Erfreulich ist, dass in den vergangenen Jahren immer mehr private vermögende Persönlichkeiten, Unternehmer und Manager mit ihrem Kapital oder wenigstens mit einem Teil davon gemeinnützige Stiftungen oder Vereinigungen gegründet oder auch bestehende unterstützt haben. Als Beispiel möchte ich hier im Kanton Freiburg den seinerzeit sehr erfolgreichen Adolphe Merkle erwähnen, der im Jahre 2012 gestorben ist. Er war der ehemalige Besitzer von Vibro-Meter SA (heute Meggit SA) in Villars-sur-Glâne. Verschiedenen Stiftungen, Organisationen und gemeinnützigen Vereinigungen hat er weit über 100-Millionen Schweizerfranken zur Förderung zukunftsorientierter Lehr- und Forschungstätigkeiten zur Verfügung gestellt.
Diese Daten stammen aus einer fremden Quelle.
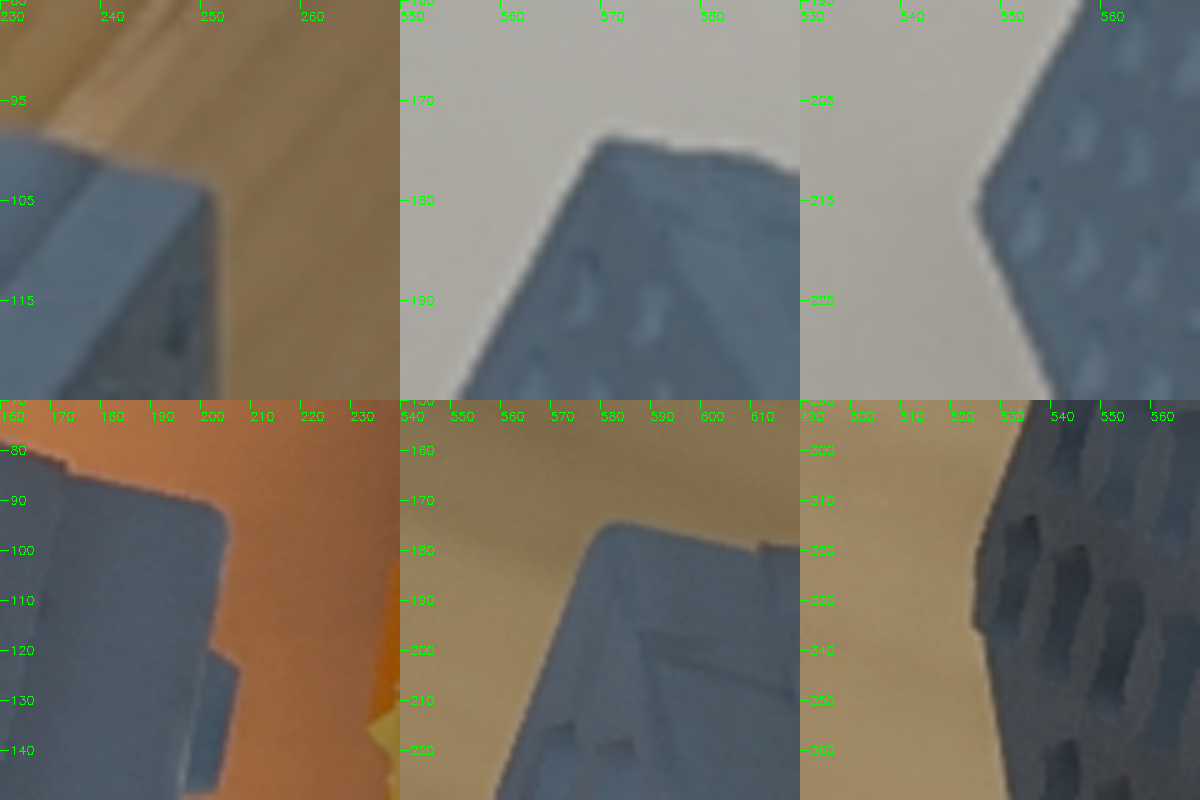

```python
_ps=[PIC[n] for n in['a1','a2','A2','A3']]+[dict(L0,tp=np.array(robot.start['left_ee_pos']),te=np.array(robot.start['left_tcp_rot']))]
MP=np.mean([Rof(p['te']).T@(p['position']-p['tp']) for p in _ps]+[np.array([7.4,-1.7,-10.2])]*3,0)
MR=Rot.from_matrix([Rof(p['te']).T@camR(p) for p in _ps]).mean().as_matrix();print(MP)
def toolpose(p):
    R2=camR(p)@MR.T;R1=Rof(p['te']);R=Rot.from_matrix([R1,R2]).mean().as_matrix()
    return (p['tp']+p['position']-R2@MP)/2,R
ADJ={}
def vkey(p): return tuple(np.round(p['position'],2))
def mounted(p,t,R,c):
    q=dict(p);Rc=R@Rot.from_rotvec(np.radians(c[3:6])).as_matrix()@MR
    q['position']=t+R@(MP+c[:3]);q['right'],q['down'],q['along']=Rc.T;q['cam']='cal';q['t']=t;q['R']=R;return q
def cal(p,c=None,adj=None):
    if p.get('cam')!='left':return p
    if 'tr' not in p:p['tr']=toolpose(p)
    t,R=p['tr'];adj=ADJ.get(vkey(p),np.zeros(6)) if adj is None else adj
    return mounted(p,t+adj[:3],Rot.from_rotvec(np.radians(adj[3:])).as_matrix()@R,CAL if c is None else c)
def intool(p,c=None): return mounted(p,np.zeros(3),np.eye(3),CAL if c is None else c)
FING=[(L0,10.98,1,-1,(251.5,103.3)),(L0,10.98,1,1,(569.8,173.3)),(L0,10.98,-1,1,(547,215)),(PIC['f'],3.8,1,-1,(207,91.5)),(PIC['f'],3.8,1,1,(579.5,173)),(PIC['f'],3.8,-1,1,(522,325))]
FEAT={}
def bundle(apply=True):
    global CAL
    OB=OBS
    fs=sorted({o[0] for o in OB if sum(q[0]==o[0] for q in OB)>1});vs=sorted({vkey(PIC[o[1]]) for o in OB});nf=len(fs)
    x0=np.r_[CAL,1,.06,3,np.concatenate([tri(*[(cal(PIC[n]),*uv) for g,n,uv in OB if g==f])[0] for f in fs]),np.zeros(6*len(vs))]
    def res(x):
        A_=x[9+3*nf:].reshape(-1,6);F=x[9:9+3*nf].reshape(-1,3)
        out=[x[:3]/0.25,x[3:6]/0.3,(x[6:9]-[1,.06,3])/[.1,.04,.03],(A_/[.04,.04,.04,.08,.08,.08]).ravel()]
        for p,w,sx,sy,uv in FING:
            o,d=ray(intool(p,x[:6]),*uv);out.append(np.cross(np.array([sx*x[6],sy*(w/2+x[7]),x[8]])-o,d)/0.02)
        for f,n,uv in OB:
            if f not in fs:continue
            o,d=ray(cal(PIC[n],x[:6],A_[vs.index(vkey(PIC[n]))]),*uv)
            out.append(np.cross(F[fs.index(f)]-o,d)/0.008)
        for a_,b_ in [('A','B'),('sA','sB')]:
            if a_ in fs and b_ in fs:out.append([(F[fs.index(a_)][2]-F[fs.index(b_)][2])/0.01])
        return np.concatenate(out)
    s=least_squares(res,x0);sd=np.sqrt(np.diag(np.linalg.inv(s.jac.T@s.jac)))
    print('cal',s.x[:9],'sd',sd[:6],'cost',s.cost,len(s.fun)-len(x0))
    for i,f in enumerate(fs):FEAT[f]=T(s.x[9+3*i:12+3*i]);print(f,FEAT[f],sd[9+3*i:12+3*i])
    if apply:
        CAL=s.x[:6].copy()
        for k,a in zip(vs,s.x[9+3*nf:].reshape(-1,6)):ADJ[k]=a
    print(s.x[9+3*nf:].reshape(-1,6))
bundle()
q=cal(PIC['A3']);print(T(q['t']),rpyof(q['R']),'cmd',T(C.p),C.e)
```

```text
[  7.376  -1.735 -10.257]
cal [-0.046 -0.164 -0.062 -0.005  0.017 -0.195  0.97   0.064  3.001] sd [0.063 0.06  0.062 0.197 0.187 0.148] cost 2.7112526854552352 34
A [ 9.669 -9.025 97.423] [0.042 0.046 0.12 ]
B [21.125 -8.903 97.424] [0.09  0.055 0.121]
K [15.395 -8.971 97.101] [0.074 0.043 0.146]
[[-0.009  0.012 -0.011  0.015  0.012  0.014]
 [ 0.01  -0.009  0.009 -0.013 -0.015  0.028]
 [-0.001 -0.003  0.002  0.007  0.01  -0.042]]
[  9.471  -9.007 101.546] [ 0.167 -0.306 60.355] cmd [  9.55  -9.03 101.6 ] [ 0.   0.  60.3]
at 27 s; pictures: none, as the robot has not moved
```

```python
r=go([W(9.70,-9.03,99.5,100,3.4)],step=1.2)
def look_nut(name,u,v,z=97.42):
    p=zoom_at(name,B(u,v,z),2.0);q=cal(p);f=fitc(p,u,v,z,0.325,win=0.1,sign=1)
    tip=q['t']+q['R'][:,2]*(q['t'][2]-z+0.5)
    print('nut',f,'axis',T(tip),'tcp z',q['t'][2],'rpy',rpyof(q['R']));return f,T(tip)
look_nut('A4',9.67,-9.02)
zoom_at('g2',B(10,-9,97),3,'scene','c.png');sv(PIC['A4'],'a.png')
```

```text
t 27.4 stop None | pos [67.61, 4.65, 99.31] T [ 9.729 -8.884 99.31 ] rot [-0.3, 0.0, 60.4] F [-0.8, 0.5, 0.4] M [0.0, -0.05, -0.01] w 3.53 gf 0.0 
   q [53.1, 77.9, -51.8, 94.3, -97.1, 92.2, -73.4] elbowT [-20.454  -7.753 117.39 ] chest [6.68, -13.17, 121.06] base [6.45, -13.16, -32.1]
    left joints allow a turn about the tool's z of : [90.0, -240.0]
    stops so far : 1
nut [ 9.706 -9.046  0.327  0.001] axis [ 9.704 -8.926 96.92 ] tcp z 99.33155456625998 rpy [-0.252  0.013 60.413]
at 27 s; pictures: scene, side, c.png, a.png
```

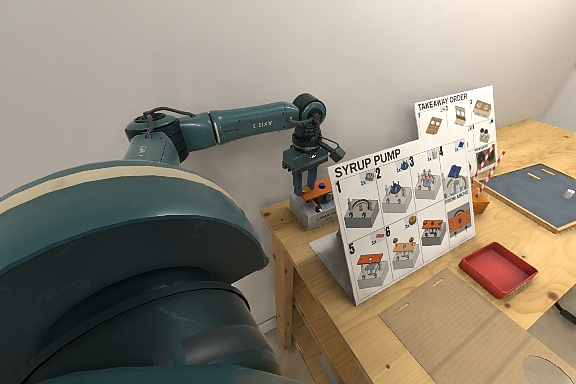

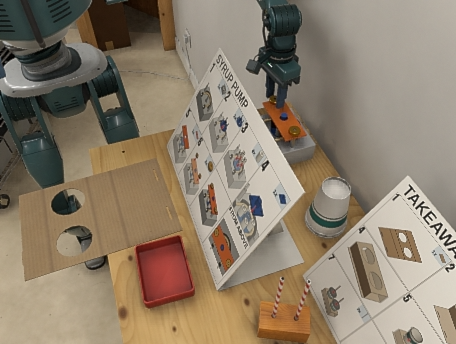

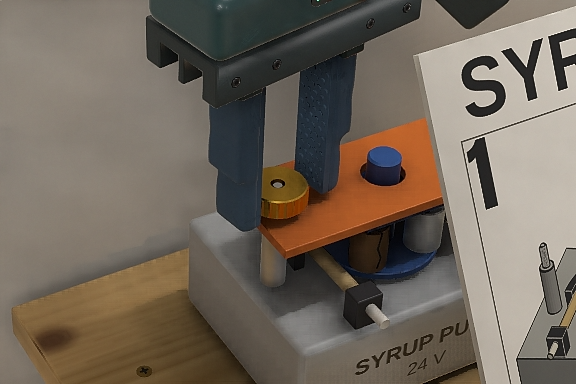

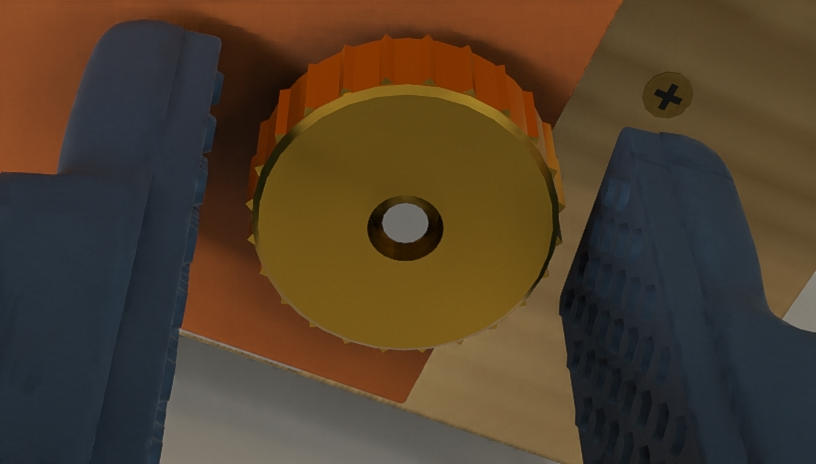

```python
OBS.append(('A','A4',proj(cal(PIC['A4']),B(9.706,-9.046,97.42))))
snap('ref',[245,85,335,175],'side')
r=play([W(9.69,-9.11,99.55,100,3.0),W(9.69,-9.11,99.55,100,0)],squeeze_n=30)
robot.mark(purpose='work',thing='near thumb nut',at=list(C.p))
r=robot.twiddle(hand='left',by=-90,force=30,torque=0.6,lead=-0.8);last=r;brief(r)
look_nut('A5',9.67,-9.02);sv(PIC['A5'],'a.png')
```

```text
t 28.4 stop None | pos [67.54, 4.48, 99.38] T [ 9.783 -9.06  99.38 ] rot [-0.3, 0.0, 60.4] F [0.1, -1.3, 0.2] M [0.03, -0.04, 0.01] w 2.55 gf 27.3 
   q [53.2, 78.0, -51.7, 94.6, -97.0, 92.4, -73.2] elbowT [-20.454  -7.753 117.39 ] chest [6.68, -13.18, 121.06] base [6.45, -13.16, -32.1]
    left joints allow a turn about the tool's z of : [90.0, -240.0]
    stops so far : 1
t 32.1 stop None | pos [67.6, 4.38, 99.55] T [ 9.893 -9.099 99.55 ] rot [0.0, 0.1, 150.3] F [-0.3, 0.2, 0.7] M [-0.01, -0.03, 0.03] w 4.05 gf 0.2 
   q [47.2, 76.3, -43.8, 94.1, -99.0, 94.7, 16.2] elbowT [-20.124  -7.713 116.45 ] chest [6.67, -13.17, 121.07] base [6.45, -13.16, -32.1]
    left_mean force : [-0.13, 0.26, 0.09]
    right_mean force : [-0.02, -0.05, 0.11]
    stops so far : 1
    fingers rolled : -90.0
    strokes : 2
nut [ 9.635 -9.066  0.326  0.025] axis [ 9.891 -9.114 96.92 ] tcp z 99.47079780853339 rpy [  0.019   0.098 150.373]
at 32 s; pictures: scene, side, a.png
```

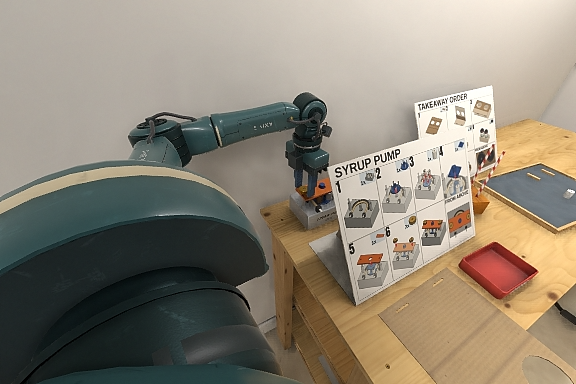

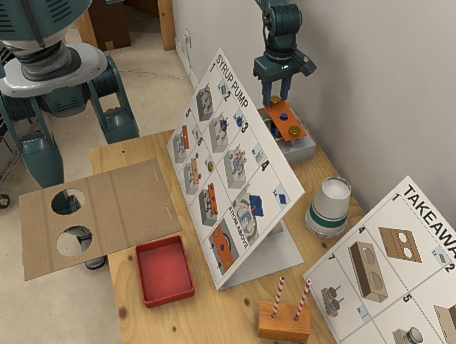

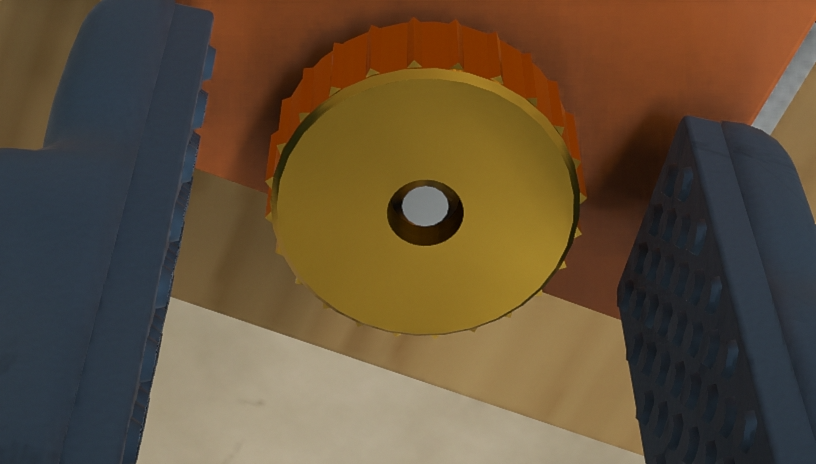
Im Spital- und Gesundheitswesen sind neben dem Daler-Spital weitere sehr erfolgreiche Stiftungen das Berner Lindenhofspital und das Basler Merian-Iselin-Spital.

Fazit: Fast das ganze Jahr hindurch müssen wir aus den Medien entnehmen, dass Spitäler oder auch gemeinnützige Organisationen und Institutionen des Gesundheitswesens finanzielle Probleme haben. Dies ist auch der Fall beim Freiburger Spital (HFR) – es war zu lesen in den FN vom 17. Mai. Wäre für viele Spitäler und Heime zurzeit und auch in Zukunft die Rechtsform «Stiftung» nicht die bessere Lösung sowohl für das Unternehmen selbst als auch für die Patienten und deren Angehörige? Gute und erfolgreiche Beispiele gibt es viele!